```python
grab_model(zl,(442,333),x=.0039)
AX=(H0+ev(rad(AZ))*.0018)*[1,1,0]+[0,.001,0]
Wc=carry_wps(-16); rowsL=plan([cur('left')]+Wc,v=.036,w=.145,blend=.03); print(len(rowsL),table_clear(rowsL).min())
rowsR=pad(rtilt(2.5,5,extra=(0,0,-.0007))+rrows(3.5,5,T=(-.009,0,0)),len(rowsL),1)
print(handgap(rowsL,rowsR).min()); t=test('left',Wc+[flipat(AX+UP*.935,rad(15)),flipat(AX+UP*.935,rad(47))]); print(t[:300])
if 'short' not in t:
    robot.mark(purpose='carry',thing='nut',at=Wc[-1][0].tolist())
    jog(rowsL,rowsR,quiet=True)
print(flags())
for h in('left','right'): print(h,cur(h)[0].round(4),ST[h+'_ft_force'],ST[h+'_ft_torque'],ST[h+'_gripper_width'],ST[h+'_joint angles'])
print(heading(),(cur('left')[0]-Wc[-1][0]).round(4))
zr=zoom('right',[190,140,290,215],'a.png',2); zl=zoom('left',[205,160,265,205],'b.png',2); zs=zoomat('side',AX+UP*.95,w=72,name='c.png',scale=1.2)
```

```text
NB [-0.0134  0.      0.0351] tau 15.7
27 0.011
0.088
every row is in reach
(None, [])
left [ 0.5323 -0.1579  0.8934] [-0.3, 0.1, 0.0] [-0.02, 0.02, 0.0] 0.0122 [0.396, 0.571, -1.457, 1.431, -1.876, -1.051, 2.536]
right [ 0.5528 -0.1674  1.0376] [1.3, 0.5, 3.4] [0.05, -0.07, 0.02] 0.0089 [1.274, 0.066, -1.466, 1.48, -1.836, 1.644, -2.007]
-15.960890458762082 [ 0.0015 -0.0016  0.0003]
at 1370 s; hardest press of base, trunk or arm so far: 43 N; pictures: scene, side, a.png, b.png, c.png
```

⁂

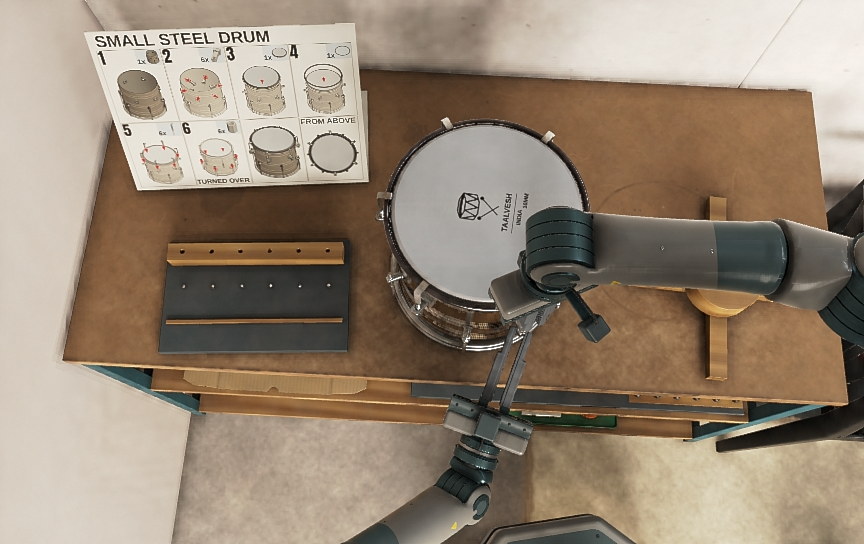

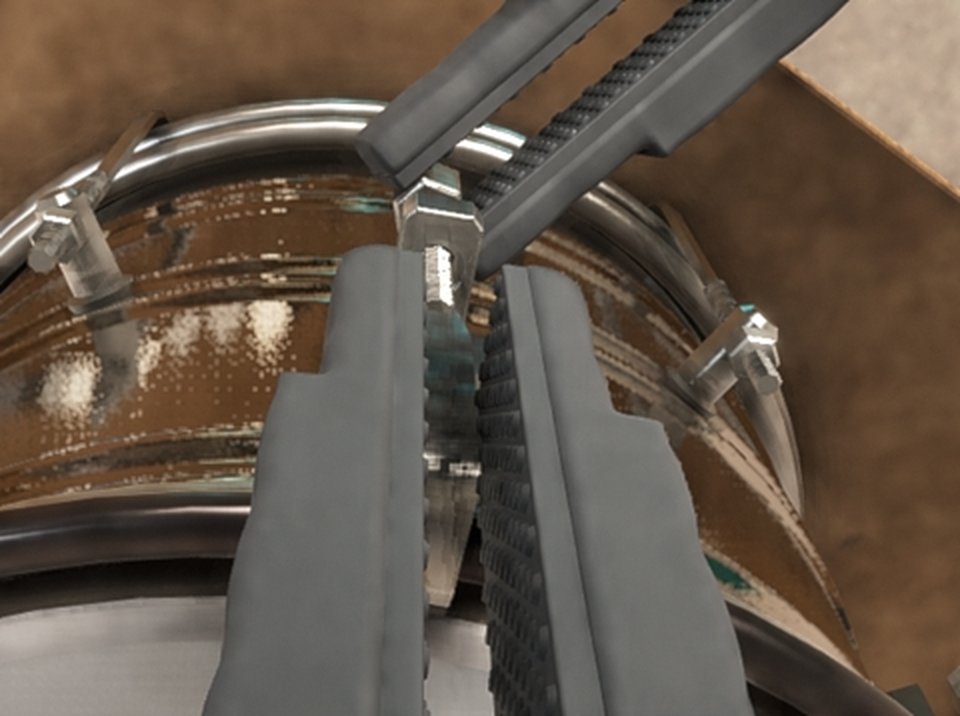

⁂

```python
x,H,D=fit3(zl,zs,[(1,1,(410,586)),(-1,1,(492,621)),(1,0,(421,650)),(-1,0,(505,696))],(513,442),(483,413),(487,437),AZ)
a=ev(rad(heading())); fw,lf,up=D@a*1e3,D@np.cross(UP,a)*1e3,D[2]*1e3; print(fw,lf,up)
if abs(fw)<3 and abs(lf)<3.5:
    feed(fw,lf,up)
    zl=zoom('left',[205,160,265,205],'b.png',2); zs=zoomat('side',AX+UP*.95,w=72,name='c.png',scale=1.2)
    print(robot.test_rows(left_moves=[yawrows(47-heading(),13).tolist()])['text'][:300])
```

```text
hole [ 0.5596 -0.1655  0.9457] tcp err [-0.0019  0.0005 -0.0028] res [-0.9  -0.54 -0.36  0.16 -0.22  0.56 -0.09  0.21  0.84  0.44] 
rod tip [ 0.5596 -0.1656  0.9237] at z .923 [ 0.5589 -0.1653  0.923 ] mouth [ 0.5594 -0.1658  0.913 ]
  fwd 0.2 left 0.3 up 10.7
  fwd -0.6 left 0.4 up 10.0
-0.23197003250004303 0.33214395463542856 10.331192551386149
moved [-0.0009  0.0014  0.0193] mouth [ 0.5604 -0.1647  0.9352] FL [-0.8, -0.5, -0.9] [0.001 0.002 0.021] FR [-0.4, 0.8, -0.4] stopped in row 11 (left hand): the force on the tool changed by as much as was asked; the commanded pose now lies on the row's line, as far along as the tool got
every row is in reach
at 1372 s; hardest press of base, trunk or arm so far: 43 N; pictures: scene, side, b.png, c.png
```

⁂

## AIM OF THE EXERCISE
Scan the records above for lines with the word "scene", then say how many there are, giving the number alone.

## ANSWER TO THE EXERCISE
2